The Many Hats of Robert Klein

Posted by Jesse Reynolds April 11, 2008
Biopolitical Times
In many ways, this weekend's stem cell research advocacy gathering in San Francisco is unremarkable. Many of the same speakers can be found at similar meetings and mini-conventions several times each year. But this one is staged by Americans for Cures, led by Robert Klein, who is also the head of California's multi-billion dollar stem cell research agency. Not only is he juggling two incompatible roles - stem cell booster and public servant - but under his guidance, his advocacy organization has attacked his political opponents, praised his own work, and spread misleading information.

To call Klein a "stem cell czar" is easy, perhaps even modest. He was the primary author of the ballot initiative that created the agency (and insulated it from most public oversight and accountability). He was the chair of the campaign for the initiative’s passage, as well as the campaign’s largest donor. After its passage, Klein was unanimously nominated to chair the board of the new agency, the California Institute for Regenerative Medicine (CIRM). In fact, the requirements for the job that he wrote into the law fit his own experience so closely that few other Californians could even have qualified for consideration.

After the ballot measure passed in November 2004, Klein tried to wear both hats, those of booster and of public servant. The initiative campaign transformed into the advocacy group California Research and Cures Coalition, which remained headed by Klein and operated out of his business office in Palo Alto. In response to public criticism, he quickly resigned from the organization.

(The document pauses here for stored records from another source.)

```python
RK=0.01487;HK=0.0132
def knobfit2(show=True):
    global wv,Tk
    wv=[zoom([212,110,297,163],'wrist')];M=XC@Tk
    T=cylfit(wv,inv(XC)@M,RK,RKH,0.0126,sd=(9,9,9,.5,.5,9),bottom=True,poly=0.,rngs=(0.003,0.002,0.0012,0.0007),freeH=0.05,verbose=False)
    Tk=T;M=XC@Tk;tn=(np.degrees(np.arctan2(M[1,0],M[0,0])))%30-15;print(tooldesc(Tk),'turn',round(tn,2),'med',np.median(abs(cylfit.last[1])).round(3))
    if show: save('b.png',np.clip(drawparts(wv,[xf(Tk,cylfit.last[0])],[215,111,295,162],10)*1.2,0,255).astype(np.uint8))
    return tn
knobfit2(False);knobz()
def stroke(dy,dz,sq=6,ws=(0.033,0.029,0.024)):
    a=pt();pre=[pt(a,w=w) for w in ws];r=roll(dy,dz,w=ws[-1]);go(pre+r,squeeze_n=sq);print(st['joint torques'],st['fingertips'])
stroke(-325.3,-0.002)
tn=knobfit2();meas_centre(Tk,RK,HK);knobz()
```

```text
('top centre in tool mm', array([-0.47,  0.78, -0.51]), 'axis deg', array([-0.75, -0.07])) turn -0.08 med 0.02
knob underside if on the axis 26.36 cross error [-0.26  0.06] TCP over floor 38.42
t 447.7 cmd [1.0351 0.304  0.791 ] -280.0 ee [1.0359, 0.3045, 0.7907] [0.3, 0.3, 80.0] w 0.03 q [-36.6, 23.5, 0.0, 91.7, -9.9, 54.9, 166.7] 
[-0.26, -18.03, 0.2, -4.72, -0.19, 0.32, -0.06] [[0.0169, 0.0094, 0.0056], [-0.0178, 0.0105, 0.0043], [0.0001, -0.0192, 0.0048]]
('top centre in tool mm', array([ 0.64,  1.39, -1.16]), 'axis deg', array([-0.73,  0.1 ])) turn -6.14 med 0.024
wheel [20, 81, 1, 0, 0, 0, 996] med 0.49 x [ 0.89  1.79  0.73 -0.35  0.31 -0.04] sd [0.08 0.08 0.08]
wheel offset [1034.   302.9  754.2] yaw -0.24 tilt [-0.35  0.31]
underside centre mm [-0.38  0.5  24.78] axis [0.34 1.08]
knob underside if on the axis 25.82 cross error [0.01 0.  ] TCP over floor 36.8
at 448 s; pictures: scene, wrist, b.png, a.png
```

But Klein couldn't resist politicking for his cause. In 2006, a new group appeared, Americans for Stem Cell Therapies and Cures, with Klein again at the helm. Its first action was to issue a public letter smearing Sen. Deborah Ortiz (D-Sacramento) on the eve of her primary election for Secretary of State. She had been the most vocal supporter of the stem cell initiative in the state house, but was now backing legislation to reform the agency. As a taxable lobbying group, Klein's outfit raised also raised money for his political allies in the fall 2006 general election.

Now, Americans for Cures has assumed the mantle of both the California Research and Cures Coalition and Americans for Stem Cell Therapies and Cures. Two months ago, it issued a press release backing one of Klein's pet projects at the CIRM. What's more, it is extensively downplaying the potential of a new alternative to the use of embryos in stem cell research - an alternative whose ascendance would call into question the relevancy of CIRM and its use of taxpayer dollars during a time of budget crunching.   

To top it off, the group is exaggerating the state of cloning-based stem cell research, implying inaccurately that stem cells have already been derived via this technique. Some tidbits from its website:
A research process called somatic cell nuclear transfer (SCNT), sometimes referred to as "therapeutic cloning", allows scientists to produce embryonic stem cells without using sperm to fertilize an egg.
and
Embryonic stem cell research utilizes a process called therapeutic cloning, or somatic cell nuclear transfer (SCNT), to copy cells with the goal of making stem cells to better treat and cure people with serious diseases and injuries. Using SCNT, scientists can produce embryonic stem cells without using sperm to fertilize an egg.
and
Patient Specific Stem Cells [glossary entry]: Stem cell lines, developed through somatic cell nuclear transfer (SCNT), that match a patient. These cells could be useful as therapeutics to replace disease tissues or, in the case of cells from someone with a genetic disease, to study how the disease occurs.
(Bear in mind that, with a new presidential administration, it’s almost certain that funding for cloning-based stem cell research is all that will be left to distinguish CIRM's portfolio from that of the federal government.)

It can be difficult to see the public funding of stem cell research for what it is: An appropriate use of taxpayer dollars that has popular support in California, but that must be balanced against both changing understanding of the research's potential and other funding priorities.

Considering an analogy to a better-known domain can be illuminating. Imagine the response if the appointed head of California’s Department of Transportation was also the leader of a highway-building advocacy group that issued statements praising the department head, attacked his or her political opponents, raised funds for allies, spread misinformation about the benefits of highways, and compiled arguments against mass transit and bicycling.

It wouldn't "pass the smell test" for a moment, and this shouldn't either.